When I was around 10 years old, I went to go see my best friend at a summer camp. She was acting onstage in this dark, twisted play, and it made me really feel something. I was very effected by it, and it made me realize that I wanted to try out acting myself. So my brother and I made home movies together, such as “Pet-Zilla,” where our dog Pepper attacked a Lego city. When I finally started acting, my love for it was pretty much instantaneous, and I knew that it was what I wanted to do for the rest of my life. It’s an art form that encompasses so many skill sets and enables you to become different people. I also was fortunate to have a lot of good teachers.
We got to put on ten shows a year at my high school in the suburbs, and I did six seeks of Shakespeare in the woods at a performing arts camp. Then I came to DePaul for college, which is where I continued studying acting. Though I always like switching up the sort of characters I play, if there’s any particular role I gravitate towards, it’s those that are the opposite of me—especially the very dark and scary. Even as a kid too, I was very agreeable, so leaning into that side of myself has been a lot of fun. As someone who had a midwestern upbringing, it’s nice to get to be the wild person who will rip your head off. [laughs]
Have those sorts of physical roles led to your interest in choreography?
It totally has! When I was 14, I was in a production of “Peter Pan and Wendy,” where I got to play a dude pirate. They let us do whatever we wanted with our makeup, so I had this giant scar down my face made from eyeliner. Two guys were brought in from downtown Chicago, who had grown up in the suburbs, and were fight choreographers. I didn’t even know what that meant at the time. Then they put on a workshop for us, where they threw each other around the room without either of them getting hurt. I thought it was so cool because it demonstrated how you could let out that strong energy and be physical without causing any actual damage.
I started taking their classes, and when I enrolled at DePaul, I asked if I could just stalk them and carry their bags for four years. Instead, they made me their apprentice, and it ended up being an awesome way to get into the Chicago theatre community. I learned all about the different types of weapons as well as the illusions you can utilize to make a fight scene look scary without endangering anyone. I’ve always been interested in safety—I was one of the crossing guards in elementary school—so this profession combined that aspect of myself with my wild side.
I found a video on YouTube from your college years where you discuss your passion for Shakespeare, whose work has always provided actors with the opportunity to play against their gender.
Absolutely. That is exactly why I wanted to make my web series, “Like What You Like,” which is based on “As You Like It.” Roles that break down stereotypes are my favorites to play. If I say, “I’m a guy,” then you all have to buy into the fact that I’m a guy and what that means. Does it mean that gender is irrelevant, or that it’s a performance? Whether consciously or unconsciously, you start asking yourself all these valuable questions that excite me.

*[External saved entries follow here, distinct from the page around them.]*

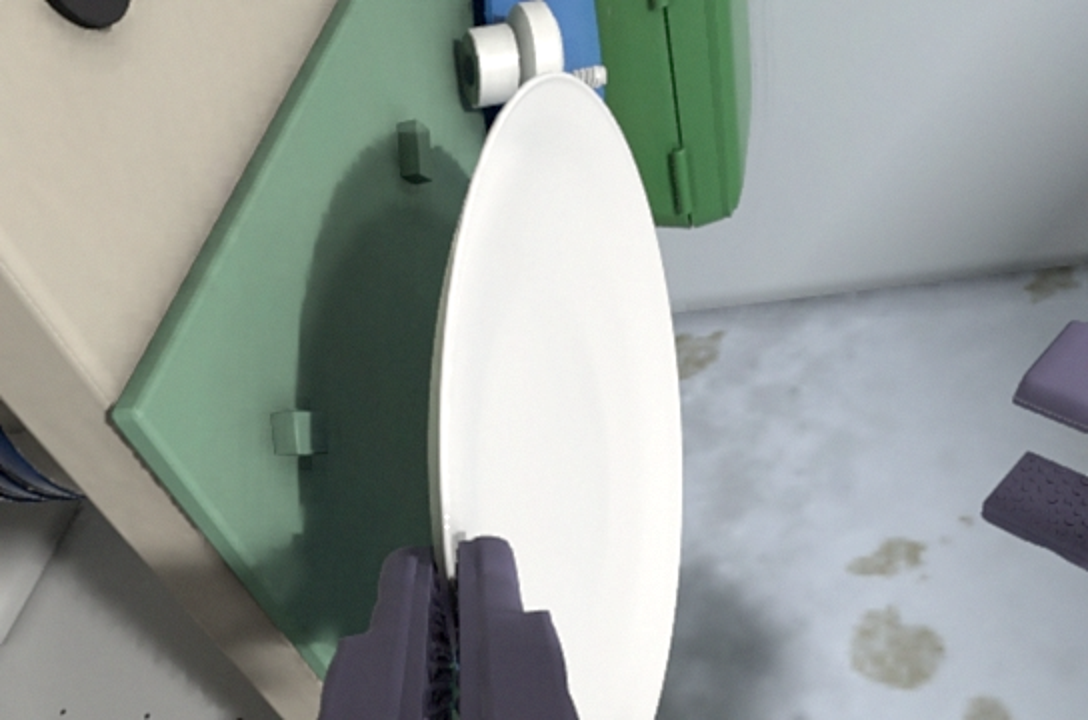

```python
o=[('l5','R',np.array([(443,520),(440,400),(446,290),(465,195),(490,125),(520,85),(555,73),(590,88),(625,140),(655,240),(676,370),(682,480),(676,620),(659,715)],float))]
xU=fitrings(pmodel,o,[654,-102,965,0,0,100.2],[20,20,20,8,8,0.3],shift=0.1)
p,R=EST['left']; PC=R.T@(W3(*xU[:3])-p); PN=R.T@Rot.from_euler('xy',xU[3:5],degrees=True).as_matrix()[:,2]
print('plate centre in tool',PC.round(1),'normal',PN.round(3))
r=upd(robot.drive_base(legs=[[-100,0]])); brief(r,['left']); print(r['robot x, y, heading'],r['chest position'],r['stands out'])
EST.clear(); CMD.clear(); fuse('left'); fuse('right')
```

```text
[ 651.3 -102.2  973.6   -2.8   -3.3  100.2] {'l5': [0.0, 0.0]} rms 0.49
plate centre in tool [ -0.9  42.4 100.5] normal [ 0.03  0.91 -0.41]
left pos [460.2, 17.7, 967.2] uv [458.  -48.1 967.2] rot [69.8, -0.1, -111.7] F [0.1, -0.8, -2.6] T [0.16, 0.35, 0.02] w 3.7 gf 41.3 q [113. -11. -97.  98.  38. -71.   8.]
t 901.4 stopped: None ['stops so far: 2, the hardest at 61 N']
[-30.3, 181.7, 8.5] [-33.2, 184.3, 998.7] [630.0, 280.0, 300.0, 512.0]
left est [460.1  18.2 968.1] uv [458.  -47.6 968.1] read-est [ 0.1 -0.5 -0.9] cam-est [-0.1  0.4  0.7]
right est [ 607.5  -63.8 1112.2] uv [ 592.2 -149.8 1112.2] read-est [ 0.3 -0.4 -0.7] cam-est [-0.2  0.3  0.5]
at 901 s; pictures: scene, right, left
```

I saw a brilliant all-female production of “Mac Beth” in NYC earlier this year, which will run again next year at Hunter College.
That is such a cool concept, since there is so much gender in that play! Lady Macbeth’s like, “I don’t want to try to be a woman anymore, I’m done with this shit, I can’t survive like this!” [laughs]

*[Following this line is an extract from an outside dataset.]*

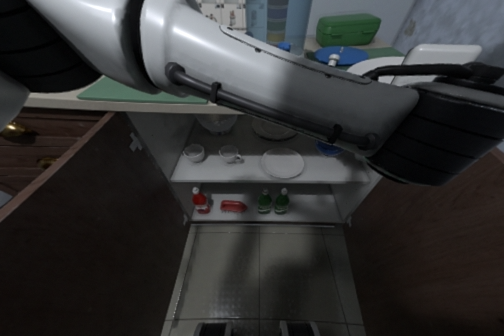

What aspects of fight choreography do you find freeing? It’s essentially storytelling through movement.
Right, it’s storytelling on steroids in a lot of ways, because there are no stakes that are higher than the question of whether I’m going to kill you, or you’re going to kill me, or you’ll injure me so badly that I cannot fight back. It illuminates the morals of each character, like when Romeo steps in the middle of the fight and tries to break it up, until he becomes the aggressor after his friend is killed. It’s so primal, direct and undeniable.
What are some of the best experiences you’ve had performing Shakespeare?

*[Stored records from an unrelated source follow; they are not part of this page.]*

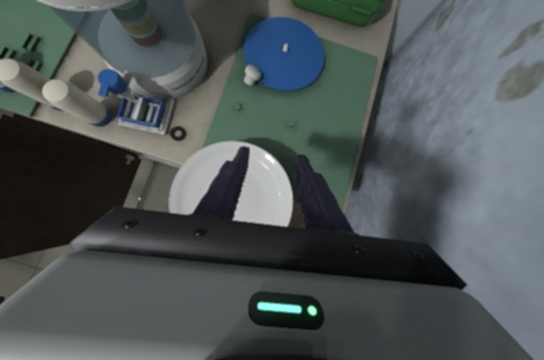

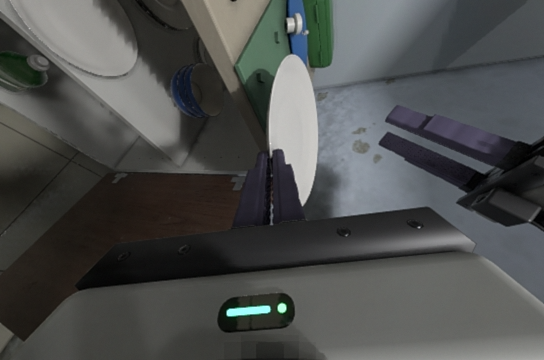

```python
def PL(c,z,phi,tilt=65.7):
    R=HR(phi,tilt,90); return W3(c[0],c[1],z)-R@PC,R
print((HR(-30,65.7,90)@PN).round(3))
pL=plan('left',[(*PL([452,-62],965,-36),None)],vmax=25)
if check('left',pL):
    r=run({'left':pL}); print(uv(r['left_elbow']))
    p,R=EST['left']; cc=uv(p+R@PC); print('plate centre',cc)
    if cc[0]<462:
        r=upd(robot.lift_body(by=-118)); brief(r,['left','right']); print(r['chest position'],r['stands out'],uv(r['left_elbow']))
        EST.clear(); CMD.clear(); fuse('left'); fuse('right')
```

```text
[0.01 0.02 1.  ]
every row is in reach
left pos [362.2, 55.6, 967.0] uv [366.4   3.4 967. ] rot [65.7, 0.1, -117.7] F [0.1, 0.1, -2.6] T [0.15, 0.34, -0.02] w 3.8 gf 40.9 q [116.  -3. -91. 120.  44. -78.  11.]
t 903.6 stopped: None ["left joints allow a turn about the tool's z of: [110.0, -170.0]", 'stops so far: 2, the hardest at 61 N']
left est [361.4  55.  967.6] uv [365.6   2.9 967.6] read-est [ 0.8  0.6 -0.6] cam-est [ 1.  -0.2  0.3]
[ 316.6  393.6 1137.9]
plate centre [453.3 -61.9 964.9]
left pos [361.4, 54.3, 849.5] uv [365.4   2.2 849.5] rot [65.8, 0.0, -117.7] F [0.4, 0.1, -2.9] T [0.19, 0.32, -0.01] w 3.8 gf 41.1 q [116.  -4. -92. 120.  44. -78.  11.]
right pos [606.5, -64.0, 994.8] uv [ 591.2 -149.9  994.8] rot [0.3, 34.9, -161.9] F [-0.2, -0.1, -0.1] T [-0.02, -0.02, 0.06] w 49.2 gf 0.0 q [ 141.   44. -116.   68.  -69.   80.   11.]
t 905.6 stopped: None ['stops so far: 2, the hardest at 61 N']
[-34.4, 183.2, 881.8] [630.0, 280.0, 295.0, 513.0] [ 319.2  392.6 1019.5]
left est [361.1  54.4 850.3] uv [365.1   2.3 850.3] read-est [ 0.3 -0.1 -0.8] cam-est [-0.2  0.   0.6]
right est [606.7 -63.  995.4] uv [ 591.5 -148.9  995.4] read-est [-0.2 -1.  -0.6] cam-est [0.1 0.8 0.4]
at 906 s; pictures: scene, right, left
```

It’s only now that I’m realizing how cyclical making this series has been, considering my first professional gig was playing Phoebe in “As You Like It.” We performed it outdoors on a little concrete slab in a park up in Evanston, and the director was amazing. It kind of set the ball rolling for me because after having that gig, casting directors saw that I had previous experience performing Shakespeare professionally. It’s my favorite thing to do onstage. The most recent role I played was Perdita in “A Winter’s Tale.” She doesn’t think that she’s a princess but then finds out that she is, which is funny because it’s totally against the type of person I usually play, which is tall, dark and twisty.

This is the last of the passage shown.